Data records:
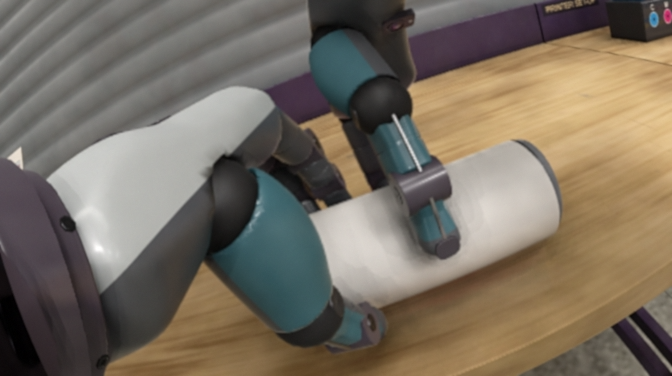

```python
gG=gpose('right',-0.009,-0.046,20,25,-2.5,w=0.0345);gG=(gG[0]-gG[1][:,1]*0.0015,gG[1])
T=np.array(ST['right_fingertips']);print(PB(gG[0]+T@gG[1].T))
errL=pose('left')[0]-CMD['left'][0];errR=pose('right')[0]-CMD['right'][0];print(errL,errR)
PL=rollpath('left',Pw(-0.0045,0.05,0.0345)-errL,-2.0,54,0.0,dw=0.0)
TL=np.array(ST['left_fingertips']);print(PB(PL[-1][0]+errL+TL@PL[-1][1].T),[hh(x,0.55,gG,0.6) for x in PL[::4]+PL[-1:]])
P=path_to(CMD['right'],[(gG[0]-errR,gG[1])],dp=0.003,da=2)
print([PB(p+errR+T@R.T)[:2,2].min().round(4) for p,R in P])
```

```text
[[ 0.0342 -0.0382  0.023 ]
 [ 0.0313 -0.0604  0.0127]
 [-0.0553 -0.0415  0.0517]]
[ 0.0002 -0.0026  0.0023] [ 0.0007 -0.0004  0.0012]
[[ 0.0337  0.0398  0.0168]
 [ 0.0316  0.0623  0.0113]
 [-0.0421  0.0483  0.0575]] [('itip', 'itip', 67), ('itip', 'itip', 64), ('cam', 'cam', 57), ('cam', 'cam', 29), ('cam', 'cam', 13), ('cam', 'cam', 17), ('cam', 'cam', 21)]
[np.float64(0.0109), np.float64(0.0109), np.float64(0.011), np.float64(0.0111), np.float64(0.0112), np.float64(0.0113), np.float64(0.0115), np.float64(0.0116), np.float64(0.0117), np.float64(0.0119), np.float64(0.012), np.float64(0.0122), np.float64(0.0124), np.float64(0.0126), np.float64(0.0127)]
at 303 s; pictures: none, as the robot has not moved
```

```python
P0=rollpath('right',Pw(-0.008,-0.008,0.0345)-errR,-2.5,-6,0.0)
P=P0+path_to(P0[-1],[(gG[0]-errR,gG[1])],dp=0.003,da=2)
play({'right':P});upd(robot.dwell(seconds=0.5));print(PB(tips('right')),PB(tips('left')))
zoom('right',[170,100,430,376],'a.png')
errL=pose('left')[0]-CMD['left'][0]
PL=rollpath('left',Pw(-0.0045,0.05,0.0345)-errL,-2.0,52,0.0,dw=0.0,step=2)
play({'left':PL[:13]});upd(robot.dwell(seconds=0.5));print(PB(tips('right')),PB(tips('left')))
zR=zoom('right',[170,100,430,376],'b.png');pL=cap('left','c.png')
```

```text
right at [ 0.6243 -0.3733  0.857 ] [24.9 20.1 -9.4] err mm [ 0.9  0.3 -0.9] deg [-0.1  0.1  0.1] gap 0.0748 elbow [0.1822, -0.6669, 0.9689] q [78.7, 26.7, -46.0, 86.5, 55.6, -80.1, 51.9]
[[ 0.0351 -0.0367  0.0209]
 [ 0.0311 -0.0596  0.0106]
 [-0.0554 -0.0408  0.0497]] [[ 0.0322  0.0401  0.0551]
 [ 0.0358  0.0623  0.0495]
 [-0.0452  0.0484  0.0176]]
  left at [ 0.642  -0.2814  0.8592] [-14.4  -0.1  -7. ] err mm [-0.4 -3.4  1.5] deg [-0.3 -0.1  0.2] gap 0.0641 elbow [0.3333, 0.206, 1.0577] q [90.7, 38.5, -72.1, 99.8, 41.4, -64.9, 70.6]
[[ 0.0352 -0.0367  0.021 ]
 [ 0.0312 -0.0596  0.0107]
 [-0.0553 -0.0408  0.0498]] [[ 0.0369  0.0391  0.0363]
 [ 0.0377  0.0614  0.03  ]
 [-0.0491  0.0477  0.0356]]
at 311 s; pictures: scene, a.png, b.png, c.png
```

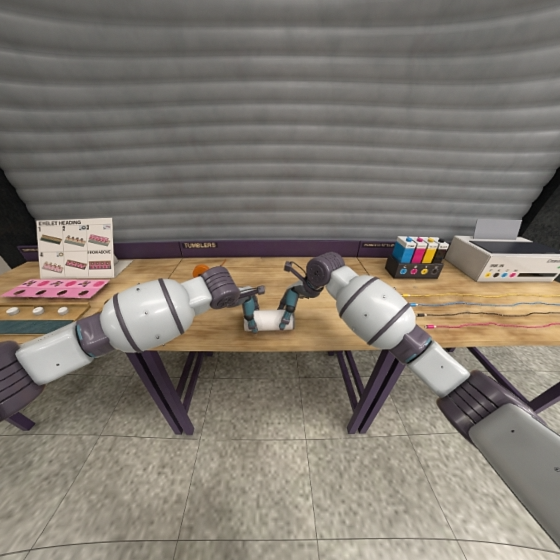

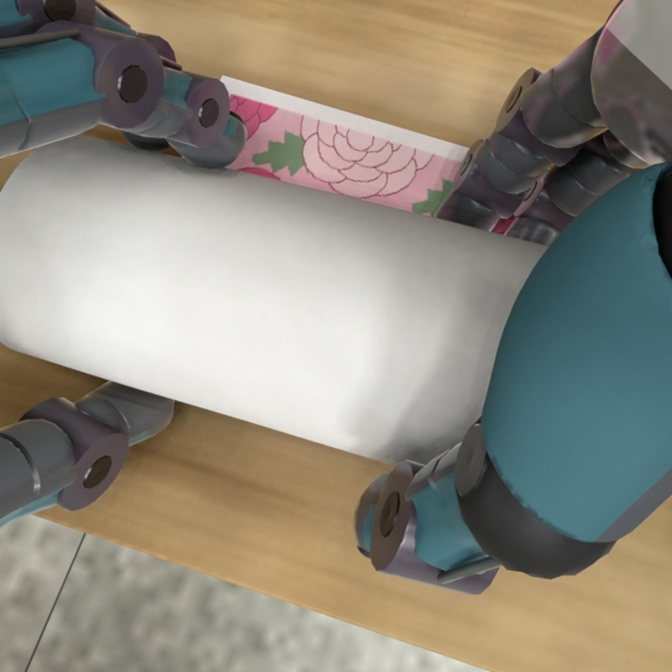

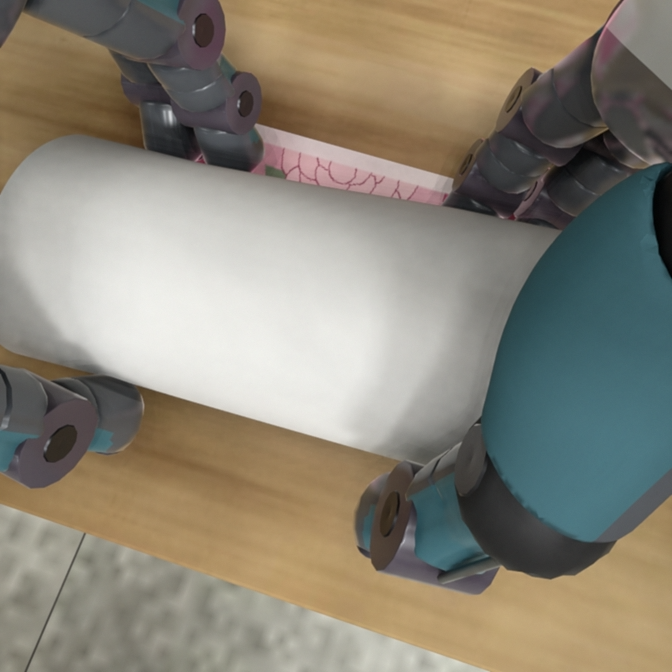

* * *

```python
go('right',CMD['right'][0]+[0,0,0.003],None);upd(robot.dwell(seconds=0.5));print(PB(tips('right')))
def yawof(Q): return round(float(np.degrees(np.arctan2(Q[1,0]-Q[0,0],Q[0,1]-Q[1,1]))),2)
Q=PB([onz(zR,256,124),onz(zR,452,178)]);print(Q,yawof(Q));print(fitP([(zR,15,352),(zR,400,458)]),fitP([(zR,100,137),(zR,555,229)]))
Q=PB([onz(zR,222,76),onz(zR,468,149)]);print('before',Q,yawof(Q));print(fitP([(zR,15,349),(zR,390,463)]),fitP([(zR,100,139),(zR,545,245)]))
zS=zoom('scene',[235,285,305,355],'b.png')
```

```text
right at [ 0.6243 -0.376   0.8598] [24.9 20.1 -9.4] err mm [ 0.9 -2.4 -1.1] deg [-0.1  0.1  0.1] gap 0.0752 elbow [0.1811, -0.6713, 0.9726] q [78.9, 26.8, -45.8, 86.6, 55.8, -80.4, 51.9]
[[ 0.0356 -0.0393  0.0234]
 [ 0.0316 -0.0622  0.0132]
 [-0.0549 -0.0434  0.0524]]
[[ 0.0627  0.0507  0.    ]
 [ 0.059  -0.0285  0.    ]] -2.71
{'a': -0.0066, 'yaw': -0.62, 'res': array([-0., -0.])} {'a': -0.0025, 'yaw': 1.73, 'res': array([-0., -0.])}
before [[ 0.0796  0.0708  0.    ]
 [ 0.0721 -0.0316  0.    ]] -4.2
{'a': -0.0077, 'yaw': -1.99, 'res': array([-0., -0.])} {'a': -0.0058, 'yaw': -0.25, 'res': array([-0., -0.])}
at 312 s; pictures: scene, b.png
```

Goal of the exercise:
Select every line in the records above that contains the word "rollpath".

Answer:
PL=rollpath('left',Pw(-0.0045,0.05,0.0345)-errL,-2.0,54,0.0,dw=0.0)
P0=rollpath('right',Pw(-0.008,-0.008,0.0345)-errR,-2.5,-6,0.0)
PL=rollpath('left',Pw(-0.0045,0.05,0.0345)-errL,-2.0,52,0.0,dw=0.0,step=2)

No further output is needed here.